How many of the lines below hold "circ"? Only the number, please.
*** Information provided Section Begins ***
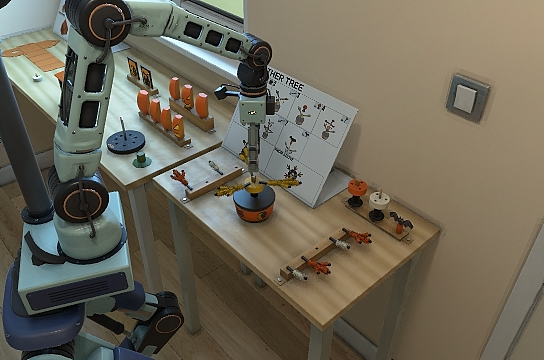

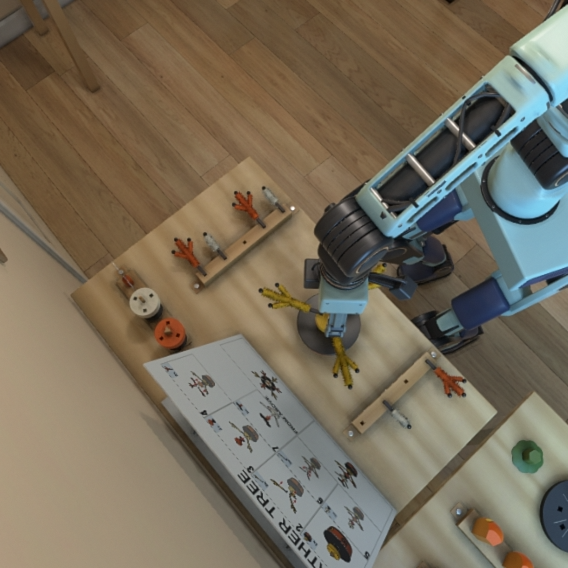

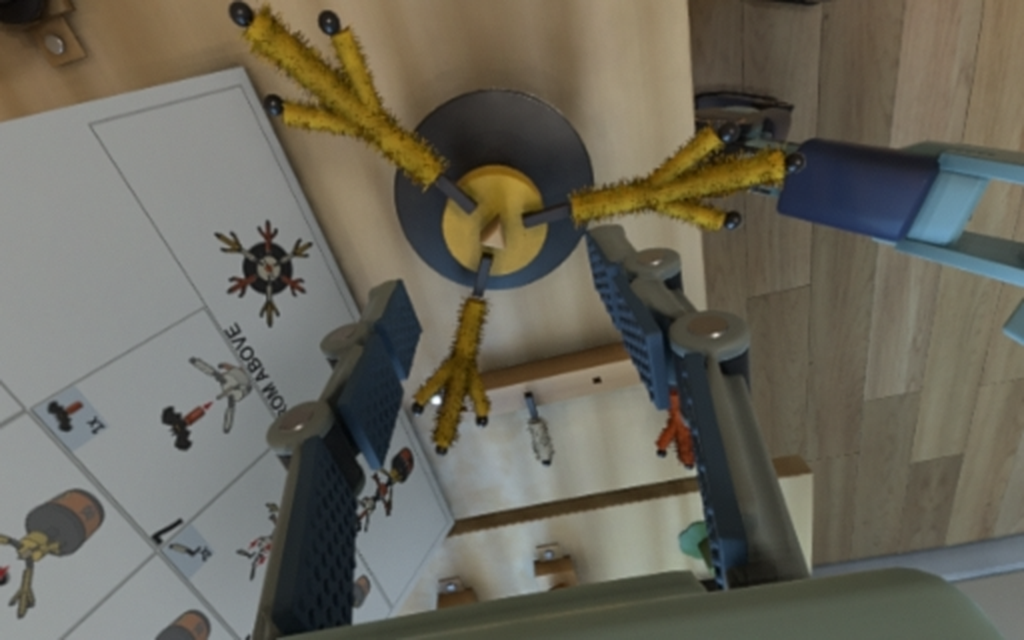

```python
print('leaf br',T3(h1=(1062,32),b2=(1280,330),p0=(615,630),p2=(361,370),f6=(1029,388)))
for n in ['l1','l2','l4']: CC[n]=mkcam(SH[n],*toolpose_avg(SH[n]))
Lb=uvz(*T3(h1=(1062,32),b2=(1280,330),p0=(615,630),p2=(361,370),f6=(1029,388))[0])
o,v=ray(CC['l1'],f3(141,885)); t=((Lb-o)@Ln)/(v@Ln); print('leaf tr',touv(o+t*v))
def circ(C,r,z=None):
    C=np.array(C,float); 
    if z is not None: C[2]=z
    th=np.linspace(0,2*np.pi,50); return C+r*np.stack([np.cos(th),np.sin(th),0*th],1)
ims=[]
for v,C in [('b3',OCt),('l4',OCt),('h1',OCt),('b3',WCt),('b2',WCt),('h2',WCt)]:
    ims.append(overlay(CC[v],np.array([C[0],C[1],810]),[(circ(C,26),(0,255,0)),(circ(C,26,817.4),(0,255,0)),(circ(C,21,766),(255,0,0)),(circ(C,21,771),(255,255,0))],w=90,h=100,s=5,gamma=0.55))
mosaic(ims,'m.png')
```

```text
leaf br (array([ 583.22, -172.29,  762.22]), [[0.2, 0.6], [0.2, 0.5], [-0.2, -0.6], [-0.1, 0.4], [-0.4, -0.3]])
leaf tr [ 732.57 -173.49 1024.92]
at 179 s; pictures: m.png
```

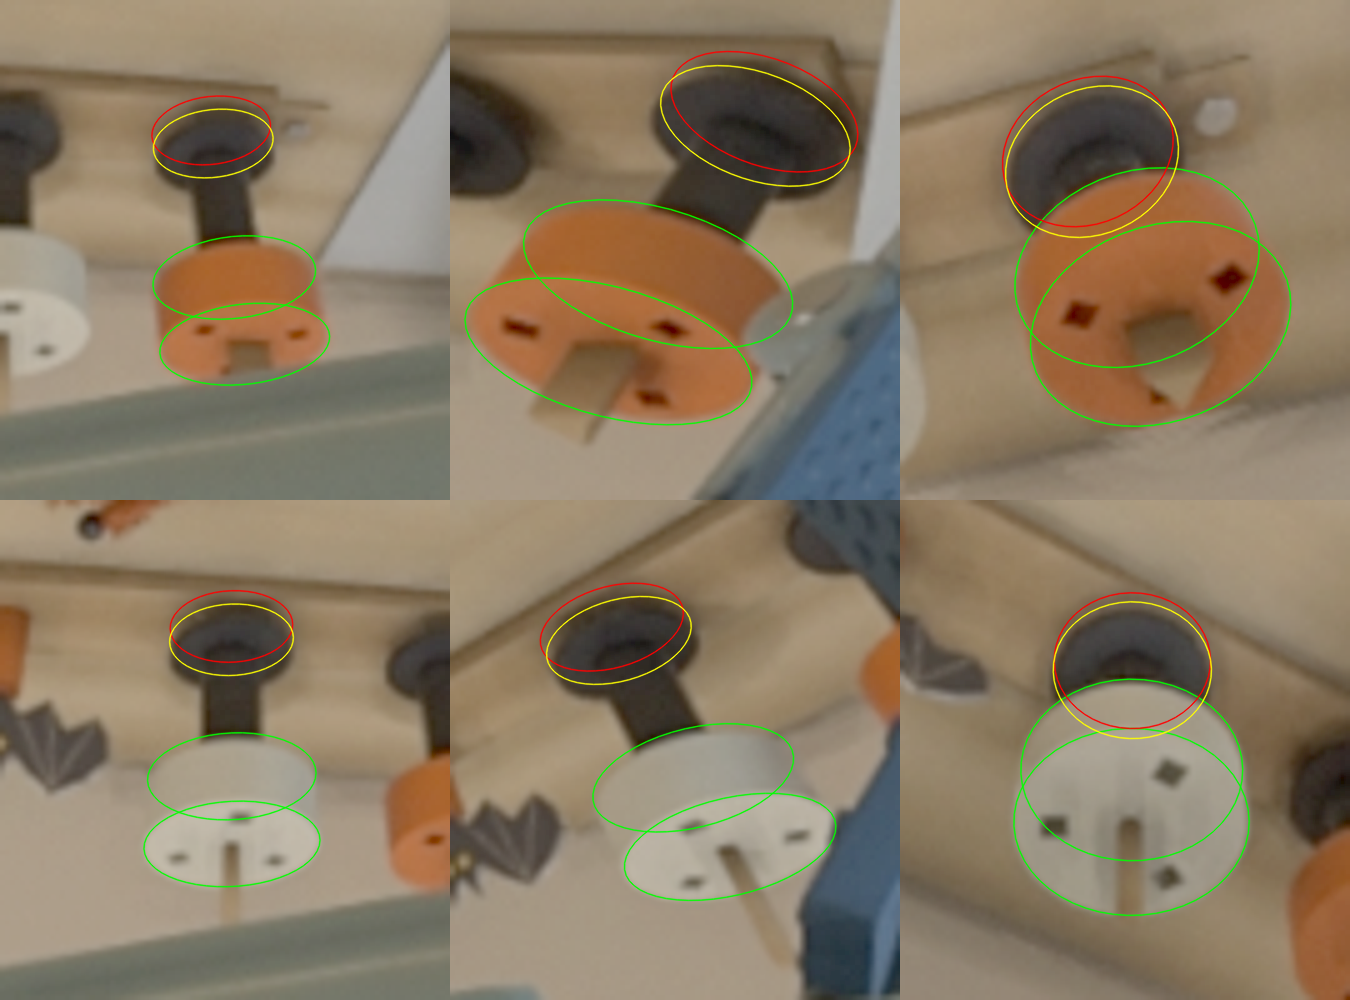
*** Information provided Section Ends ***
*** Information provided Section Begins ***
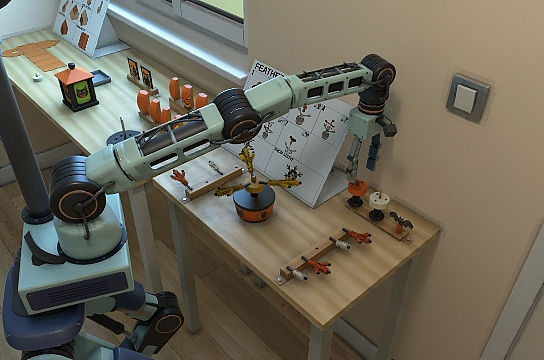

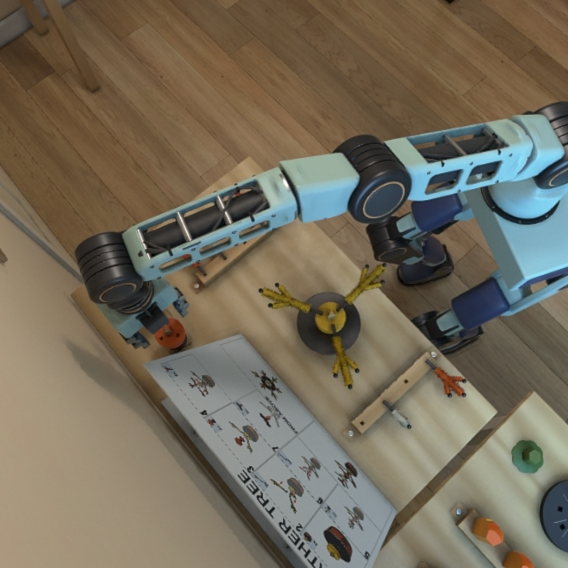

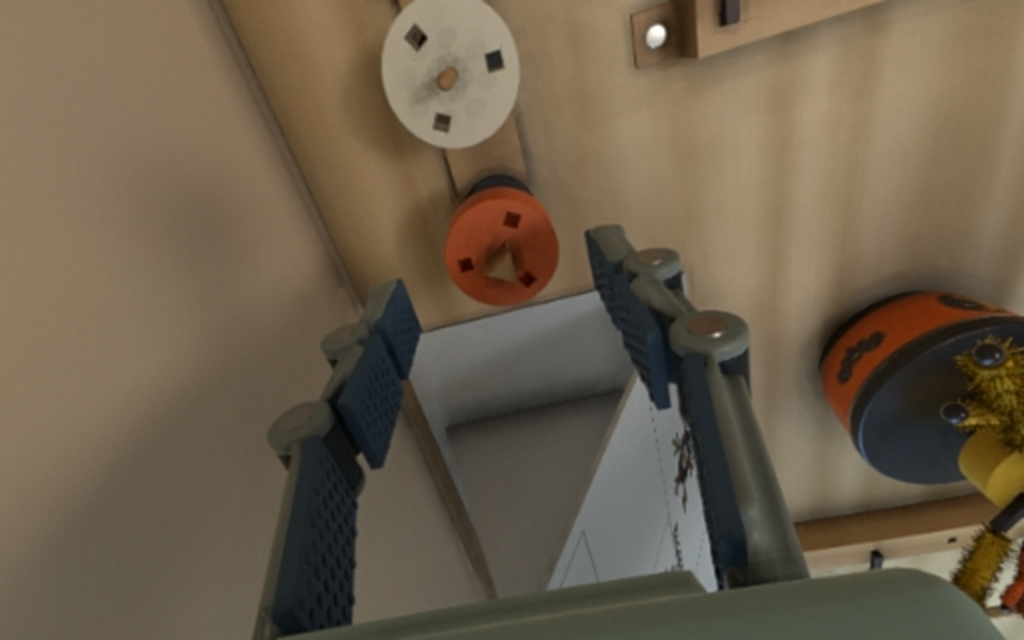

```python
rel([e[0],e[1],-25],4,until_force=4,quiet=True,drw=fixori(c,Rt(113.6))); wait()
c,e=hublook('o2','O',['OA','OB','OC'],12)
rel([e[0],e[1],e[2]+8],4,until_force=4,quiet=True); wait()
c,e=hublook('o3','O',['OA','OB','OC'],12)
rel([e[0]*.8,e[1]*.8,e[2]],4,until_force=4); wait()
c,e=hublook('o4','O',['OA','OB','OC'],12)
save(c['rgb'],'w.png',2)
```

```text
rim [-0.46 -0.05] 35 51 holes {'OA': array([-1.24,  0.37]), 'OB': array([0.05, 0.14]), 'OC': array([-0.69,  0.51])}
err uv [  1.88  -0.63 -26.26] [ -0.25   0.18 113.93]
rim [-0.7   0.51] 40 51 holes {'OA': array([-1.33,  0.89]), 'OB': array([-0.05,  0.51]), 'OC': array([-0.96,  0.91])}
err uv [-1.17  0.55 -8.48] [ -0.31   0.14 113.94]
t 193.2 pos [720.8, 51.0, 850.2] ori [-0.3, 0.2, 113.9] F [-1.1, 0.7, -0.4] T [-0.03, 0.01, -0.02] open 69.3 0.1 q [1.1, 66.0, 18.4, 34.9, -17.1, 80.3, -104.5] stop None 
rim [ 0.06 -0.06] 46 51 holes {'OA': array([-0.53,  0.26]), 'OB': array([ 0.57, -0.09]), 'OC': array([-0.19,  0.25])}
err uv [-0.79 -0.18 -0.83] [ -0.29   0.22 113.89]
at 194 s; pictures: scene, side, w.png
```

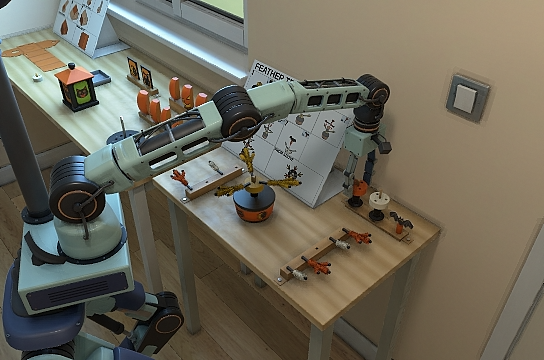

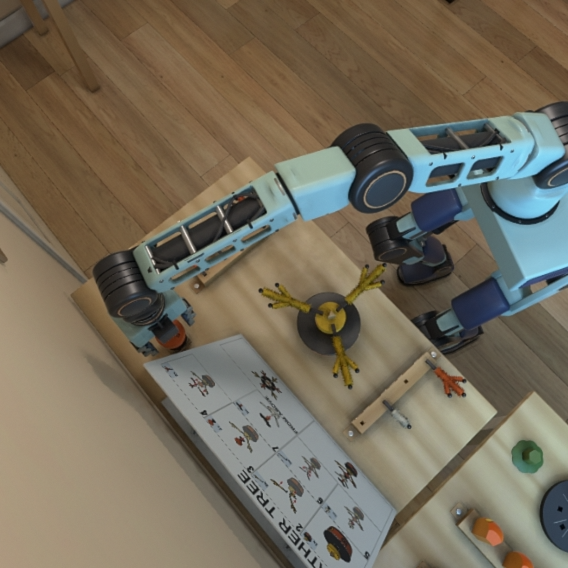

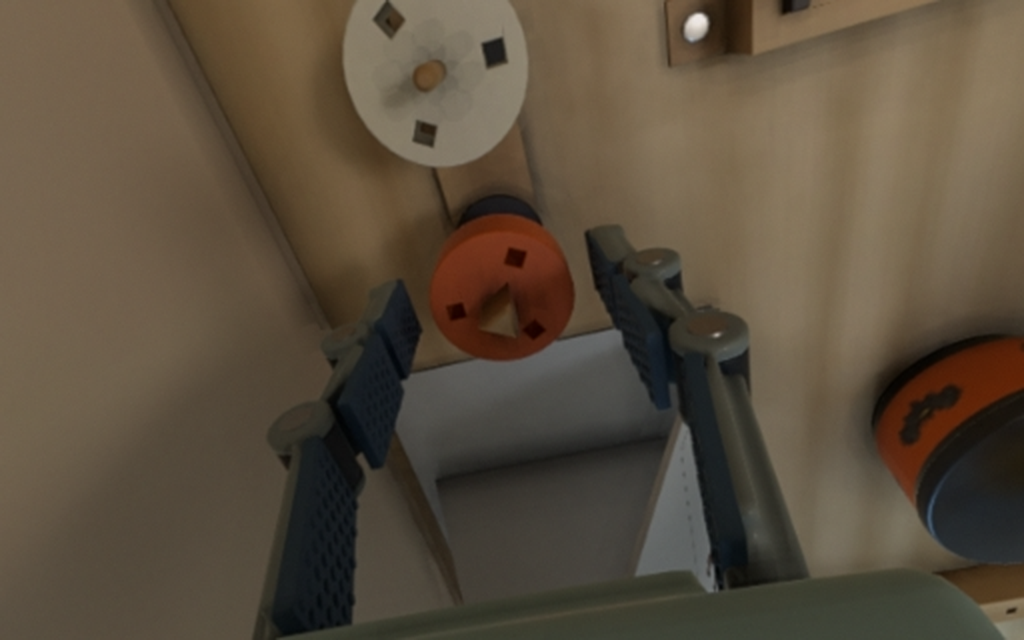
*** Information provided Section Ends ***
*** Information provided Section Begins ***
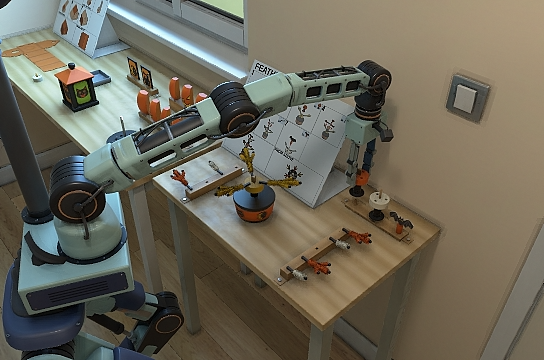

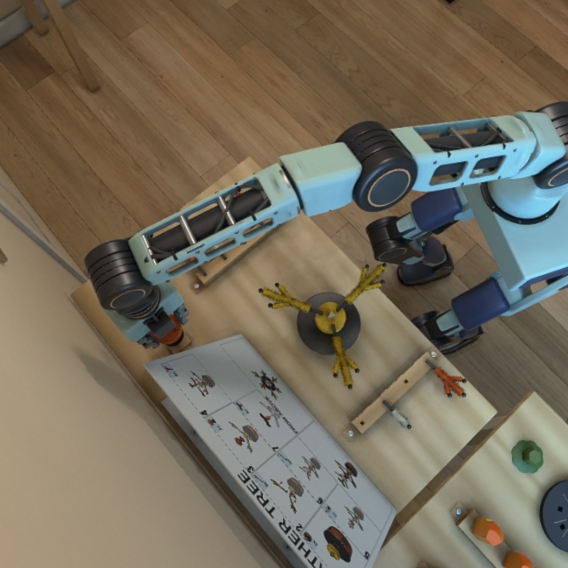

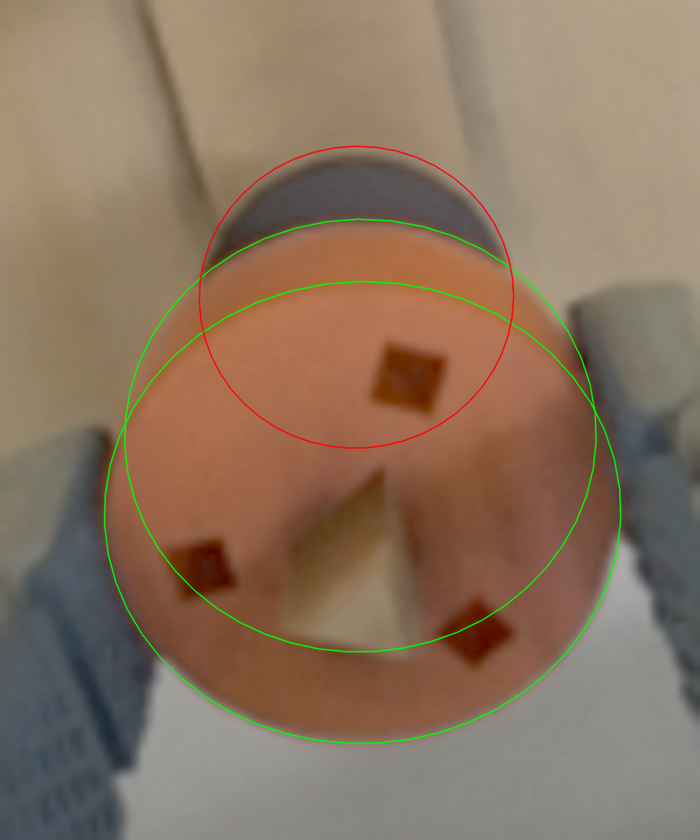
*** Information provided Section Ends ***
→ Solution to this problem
2